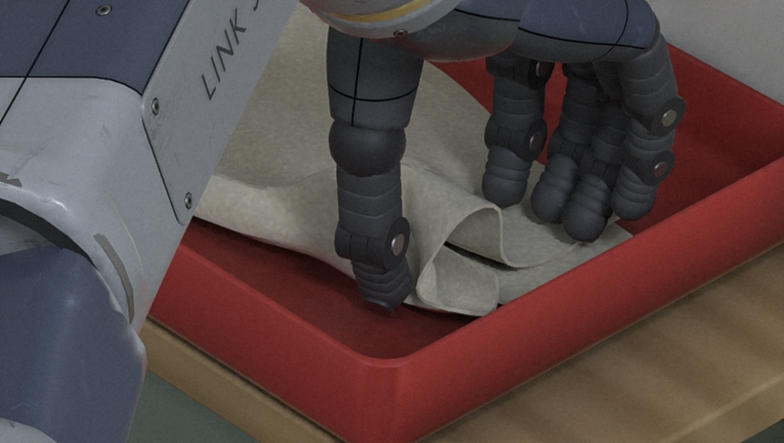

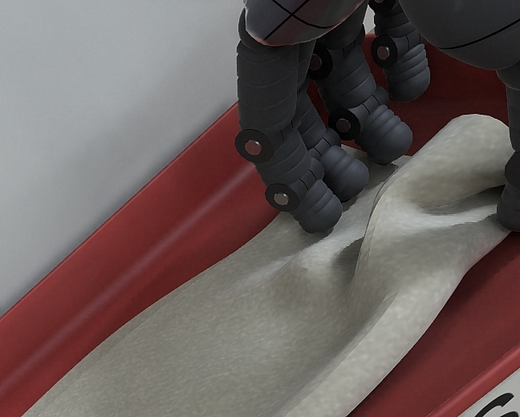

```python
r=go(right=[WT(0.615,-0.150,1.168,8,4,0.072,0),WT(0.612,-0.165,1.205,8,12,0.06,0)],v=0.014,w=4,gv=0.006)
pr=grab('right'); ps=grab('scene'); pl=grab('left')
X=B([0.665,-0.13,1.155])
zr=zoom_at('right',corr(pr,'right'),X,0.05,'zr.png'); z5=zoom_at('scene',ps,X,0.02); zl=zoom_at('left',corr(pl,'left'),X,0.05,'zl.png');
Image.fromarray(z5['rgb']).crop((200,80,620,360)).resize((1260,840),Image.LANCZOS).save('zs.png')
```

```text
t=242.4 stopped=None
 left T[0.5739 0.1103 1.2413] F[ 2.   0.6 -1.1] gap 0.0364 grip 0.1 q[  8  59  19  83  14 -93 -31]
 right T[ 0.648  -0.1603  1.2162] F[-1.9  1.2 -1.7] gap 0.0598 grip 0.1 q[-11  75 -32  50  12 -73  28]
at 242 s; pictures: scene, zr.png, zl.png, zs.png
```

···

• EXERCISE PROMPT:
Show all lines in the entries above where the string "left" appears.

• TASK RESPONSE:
pr=grab('right'); ps=grab('scene'); pl=grab('left')
zr=zoom_at('right',corr(pr,'right'),X,0.05,'zr.png'); z5=zoom_at('scene',ps,X,0.02); zl=zoom_at('left',corr(pl,'left'),X,0.05,'zl.png');
 left T[0.5739 0.1103 1.2413] F[ 2.   0.6 -1.1] gap 0.0364 grip 0.1 q[  8  59  19  83  14 -93 -31]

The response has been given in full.